Celios merekomendasikan enam paket kebijakan untuk dilaksanakan secara bersamaan. Rekomendasi utamanya adalah diberlakukannya Peraturan Pemerintah tentang tata kelola OTT yang mewajibkan platform asing mendaftar sebagai Unit Usaha Permanen Digital (BUT) melalui skema kehadiran ekonomi signifikan yang diukur berdasarkan jumlah pengguna, volume transaksi, dan pendapatan iklan.

Kajian ini juga menyoroti tantangan regulasi internasional, khususnya terkait Perjanjian Perdagangan Timbal Balik (ART) antara Indonesia dan Amerika Serikat (AS). Perjanjian ini membatasi penerapan Pajak Layanan Digital (DST) yang bersifat diskriminatif terhadap perusahaan asal Amerika Serikat.

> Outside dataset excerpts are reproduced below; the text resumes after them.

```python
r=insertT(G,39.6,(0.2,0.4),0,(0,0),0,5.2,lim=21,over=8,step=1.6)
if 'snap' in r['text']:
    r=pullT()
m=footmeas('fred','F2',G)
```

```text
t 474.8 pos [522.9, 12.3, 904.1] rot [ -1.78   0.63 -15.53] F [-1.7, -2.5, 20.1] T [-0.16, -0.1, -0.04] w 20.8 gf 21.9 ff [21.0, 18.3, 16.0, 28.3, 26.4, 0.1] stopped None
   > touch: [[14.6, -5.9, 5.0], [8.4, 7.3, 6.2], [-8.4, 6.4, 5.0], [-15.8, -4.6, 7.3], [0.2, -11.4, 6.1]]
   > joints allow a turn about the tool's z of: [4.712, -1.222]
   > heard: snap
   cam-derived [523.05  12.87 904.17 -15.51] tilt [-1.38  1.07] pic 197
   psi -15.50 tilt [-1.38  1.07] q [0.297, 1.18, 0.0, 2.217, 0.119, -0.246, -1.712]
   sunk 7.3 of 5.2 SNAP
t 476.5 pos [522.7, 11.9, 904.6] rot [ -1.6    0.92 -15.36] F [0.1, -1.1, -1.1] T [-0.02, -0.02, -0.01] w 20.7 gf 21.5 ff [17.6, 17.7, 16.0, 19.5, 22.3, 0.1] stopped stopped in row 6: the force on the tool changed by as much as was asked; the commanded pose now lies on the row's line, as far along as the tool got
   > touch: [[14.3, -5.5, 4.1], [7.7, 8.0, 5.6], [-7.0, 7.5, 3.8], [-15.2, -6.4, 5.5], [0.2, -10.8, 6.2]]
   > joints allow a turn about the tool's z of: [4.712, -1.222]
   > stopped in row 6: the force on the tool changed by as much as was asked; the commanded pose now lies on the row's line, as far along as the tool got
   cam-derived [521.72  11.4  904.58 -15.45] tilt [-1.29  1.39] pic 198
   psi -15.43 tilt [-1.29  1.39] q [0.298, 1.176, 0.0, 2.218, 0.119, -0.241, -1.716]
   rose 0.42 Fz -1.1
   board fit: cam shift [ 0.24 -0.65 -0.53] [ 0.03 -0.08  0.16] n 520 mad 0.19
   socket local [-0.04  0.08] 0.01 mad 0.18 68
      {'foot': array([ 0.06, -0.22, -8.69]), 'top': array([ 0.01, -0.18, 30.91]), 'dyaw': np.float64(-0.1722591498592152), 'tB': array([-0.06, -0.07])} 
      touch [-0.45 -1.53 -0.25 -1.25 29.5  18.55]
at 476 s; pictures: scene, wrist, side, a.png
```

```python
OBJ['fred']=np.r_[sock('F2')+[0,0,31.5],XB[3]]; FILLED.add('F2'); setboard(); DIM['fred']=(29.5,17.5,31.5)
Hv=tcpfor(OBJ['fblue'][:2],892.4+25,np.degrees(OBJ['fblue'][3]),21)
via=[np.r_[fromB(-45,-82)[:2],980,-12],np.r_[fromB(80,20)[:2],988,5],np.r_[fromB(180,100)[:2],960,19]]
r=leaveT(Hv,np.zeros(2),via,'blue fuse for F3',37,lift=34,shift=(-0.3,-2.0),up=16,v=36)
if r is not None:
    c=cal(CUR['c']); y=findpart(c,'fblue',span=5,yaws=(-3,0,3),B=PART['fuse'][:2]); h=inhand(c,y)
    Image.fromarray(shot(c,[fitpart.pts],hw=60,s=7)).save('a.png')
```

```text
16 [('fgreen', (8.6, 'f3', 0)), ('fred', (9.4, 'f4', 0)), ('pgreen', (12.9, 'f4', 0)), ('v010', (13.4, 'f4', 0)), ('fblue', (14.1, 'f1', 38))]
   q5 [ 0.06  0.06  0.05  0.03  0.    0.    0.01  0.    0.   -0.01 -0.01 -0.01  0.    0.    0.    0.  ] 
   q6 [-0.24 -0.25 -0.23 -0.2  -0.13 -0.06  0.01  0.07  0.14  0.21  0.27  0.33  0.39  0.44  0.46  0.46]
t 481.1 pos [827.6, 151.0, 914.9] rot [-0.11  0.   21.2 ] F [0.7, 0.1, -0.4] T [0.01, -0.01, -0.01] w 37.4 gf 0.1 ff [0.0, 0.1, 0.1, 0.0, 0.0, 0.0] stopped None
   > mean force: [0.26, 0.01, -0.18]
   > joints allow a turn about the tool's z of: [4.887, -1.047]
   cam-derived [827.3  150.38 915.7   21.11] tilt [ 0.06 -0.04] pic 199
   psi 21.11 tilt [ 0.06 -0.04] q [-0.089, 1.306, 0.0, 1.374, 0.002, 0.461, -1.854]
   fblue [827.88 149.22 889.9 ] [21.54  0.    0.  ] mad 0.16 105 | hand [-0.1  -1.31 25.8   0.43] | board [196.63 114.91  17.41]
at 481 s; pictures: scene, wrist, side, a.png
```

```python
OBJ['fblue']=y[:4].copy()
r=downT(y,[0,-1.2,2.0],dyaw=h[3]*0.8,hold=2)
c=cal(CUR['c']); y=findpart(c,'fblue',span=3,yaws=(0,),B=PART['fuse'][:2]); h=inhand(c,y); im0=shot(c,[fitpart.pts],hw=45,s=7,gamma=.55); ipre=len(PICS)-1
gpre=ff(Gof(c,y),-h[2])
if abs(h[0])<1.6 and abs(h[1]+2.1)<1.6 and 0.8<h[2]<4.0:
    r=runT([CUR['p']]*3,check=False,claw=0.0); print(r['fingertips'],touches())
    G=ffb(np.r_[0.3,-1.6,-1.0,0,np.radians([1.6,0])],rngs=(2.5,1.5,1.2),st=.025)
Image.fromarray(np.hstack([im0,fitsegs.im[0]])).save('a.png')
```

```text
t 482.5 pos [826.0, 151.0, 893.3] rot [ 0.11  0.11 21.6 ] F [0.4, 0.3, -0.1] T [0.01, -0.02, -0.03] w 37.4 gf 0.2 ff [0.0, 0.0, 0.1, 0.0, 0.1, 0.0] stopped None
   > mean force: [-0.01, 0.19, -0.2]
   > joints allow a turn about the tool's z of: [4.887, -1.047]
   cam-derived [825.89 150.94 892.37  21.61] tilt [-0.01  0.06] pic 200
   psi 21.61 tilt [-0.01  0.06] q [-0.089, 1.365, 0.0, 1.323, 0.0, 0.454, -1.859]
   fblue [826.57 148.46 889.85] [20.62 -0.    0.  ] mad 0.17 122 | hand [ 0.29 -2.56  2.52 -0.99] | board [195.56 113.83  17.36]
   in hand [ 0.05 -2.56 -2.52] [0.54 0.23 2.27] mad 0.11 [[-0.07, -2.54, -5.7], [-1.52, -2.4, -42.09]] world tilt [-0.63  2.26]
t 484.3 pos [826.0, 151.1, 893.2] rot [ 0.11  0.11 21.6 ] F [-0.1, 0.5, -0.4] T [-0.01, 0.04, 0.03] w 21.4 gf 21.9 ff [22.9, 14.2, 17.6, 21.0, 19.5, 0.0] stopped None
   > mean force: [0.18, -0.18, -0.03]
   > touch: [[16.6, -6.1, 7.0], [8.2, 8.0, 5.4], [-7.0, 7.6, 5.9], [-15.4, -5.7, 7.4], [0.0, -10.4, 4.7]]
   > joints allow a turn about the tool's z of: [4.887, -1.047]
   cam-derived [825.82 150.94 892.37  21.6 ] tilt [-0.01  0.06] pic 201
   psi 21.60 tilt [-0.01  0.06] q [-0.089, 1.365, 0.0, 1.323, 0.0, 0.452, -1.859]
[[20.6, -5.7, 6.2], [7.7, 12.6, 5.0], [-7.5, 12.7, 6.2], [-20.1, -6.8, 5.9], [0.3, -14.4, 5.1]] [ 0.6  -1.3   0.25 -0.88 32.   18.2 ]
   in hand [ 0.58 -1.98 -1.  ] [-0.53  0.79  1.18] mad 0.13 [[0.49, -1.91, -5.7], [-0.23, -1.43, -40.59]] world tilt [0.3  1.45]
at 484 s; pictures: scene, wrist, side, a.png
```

Celios menilai instrumen seperti WHT dan USO yang diterapkan secara non-diskriminatif pada seluruh platform luar negeri masih dimungkinkan secara hukum.

Masalah pajak OTT ini merupakan tugas Direktorat Jenderal Pajak dan Kementerian Keuangan pada umumnya. Bagaimana Purbaya Yudhi Sadewa?